Chapter 29

The cold wind whips at my hair, tugging it around my face. I pull a ribbon from my pocket, fastening it back and trying not to think about the steep drop to my left.

“Do we really need to do this all the way up here?” I call to Maidar over the whistling air.

“Distance, Eleanor!” he calls back. “We will overcome it.”

I throw a look at Ruskin, but he seems unfazed by the fact that we’re standing on top of one of Unseelie’s tallest mountains. We left early this morning to trek up here on foot, with Maidar explaining the point of the exercise on the way.

“You did well with the cup reading the other day. That’s the area we should focus on.”

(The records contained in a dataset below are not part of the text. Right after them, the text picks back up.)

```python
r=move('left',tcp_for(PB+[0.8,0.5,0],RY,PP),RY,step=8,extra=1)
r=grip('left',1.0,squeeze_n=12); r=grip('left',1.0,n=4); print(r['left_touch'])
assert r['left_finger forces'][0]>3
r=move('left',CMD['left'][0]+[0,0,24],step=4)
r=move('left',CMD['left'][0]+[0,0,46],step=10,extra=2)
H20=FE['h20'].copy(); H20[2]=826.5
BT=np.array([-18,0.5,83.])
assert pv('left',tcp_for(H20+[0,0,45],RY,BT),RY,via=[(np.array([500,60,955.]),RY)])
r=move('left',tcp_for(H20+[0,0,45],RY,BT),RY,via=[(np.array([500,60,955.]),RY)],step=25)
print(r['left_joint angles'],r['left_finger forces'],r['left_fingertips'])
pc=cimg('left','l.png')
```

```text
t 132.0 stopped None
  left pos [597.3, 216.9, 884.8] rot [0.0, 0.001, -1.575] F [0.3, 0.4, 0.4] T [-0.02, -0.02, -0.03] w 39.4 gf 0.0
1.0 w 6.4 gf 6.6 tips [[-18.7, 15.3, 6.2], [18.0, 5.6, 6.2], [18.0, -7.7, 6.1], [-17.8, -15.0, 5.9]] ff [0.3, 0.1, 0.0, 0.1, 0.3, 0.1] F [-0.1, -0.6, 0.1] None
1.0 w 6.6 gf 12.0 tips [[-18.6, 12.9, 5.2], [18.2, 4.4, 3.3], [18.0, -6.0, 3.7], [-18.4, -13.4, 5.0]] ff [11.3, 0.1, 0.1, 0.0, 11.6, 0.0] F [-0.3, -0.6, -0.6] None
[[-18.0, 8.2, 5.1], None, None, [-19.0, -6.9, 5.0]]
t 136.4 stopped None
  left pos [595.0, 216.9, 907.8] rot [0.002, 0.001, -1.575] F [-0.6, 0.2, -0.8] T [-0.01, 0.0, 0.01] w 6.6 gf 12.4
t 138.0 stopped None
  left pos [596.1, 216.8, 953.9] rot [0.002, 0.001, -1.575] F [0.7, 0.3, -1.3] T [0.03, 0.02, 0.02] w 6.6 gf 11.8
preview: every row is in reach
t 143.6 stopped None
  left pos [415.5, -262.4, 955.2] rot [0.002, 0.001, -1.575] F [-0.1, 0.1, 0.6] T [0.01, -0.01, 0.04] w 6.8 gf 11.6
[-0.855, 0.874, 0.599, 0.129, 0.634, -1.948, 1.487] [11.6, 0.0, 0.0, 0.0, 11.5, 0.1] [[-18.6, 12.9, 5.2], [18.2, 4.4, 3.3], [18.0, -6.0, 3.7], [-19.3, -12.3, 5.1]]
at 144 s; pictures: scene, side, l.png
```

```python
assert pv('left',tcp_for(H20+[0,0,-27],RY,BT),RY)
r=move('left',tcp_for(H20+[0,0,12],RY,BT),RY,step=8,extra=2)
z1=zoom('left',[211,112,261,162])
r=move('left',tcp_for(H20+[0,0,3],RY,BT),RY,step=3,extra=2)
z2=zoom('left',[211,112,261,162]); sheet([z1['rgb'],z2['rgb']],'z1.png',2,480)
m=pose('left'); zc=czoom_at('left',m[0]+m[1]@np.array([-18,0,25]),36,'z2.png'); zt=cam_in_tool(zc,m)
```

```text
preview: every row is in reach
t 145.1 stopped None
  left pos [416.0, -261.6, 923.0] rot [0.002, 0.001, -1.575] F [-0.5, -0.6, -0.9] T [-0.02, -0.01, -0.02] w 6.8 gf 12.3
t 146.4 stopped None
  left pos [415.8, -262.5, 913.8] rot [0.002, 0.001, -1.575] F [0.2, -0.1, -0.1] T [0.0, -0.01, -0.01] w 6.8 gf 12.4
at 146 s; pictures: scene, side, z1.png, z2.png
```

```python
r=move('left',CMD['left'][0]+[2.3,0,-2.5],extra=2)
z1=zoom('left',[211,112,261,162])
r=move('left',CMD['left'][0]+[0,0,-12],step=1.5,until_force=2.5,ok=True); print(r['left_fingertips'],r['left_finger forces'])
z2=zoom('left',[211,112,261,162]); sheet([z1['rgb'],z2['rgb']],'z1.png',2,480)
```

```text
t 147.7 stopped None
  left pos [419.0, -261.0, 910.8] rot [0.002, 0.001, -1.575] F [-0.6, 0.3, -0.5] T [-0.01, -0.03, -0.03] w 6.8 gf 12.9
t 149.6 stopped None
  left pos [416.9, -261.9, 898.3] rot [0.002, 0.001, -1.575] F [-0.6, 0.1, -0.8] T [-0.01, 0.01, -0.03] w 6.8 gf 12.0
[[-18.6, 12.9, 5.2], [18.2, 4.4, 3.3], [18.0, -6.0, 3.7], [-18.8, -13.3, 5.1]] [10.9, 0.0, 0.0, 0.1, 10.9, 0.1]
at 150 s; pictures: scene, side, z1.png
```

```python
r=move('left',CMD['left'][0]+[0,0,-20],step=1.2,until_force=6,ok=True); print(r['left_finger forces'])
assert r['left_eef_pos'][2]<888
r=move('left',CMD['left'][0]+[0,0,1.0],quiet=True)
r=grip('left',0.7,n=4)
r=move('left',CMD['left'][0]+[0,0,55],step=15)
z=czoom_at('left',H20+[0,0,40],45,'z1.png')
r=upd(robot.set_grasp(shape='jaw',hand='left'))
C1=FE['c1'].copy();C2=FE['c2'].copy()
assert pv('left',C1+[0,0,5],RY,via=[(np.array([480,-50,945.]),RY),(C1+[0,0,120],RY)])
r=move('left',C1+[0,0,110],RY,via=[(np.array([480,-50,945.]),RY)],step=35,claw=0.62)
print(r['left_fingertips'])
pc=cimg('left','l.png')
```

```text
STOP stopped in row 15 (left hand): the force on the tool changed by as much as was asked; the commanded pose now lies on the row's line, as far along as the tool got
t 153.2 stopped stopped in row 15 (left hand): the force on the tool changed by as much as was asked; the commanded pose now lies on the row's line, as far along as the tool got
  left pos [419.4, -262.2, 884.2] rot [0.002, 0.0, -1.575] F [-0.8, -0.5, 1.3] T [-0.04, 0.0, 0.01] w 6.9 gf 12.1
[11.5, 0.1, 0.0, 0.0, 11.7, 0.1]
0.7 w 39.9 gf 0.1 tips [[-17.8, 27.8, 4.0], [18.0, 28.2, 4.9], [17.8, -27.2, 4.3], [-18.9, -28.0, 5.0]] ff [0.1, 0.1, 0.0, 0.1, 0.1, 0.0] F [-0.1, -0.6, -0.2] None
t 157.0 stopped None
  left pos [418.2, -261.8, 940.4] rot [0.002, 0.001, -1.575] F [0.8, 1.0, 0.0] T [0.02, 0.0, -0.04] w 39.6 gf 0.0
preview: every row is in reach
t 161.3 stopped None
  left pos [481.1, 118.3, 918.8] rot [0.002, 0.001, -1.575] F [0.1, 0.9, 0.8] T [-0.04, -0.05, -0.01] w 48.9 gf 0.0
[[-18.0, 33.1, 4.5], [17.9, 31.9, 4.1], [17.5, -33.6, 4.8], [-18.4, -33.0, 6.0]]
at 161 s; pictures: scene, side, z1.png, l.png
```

Now I wonder what object he’s going to use and exactly how far away it will be. I scan the other peaks around us, worried he might have already planted something on them.

“So, what am I reading?” I ask.

Maidar stamps his foot down onto the rock.

“This.”

I stare at him and at Ruskin again, to check I’m not losing my mind. A smile plays on Ruskin’s lips, and I guess he’s used to this kind of thing from his old tutor.

“The mountain? But that’s not metal.”

“Augium ore. These mountains are full of big seams of the stuff. It’s where the augium I sold you was mined from. That’s what you’ll be reading.”

“But that has to be miles underground,” I protest again. “I can’t get more than a hundred feet down when I’m trying to read the iron in the Seelie Court.”

“Aye, but there’s probably dark magics holding you back there—keeping you from interfering with the iron. But these mountains have been here since the beginning of Faerie—since before the courts. The founding stone of the Seelie Court was hewn from these very peaks. They emanate power; they don’t stifle it.”

“Besides,” says Ruskin, perching himself elegantly on the edge of an outcrop, “if you can manage this, then the iron will be a piece of cake.”

I try to take encouragement from their words, but it feels like they’re asking too much of me. Still, what do I have to lose by trying?

“All right, I’ll give it a go.”

“Remember the layers, Eleanor, that’s what will take you deeper. Search out the cells.”

“And when you feel like you can’t possibly go any further, keep going,” says Ruskin.

That sounds like utterly useless advice to me, but arguing would only hurt my focus right now. I crouch down onto my haunches, laying a hand against the cold rock.

“Okay,” I say, shaking back my hair and closing my eyes.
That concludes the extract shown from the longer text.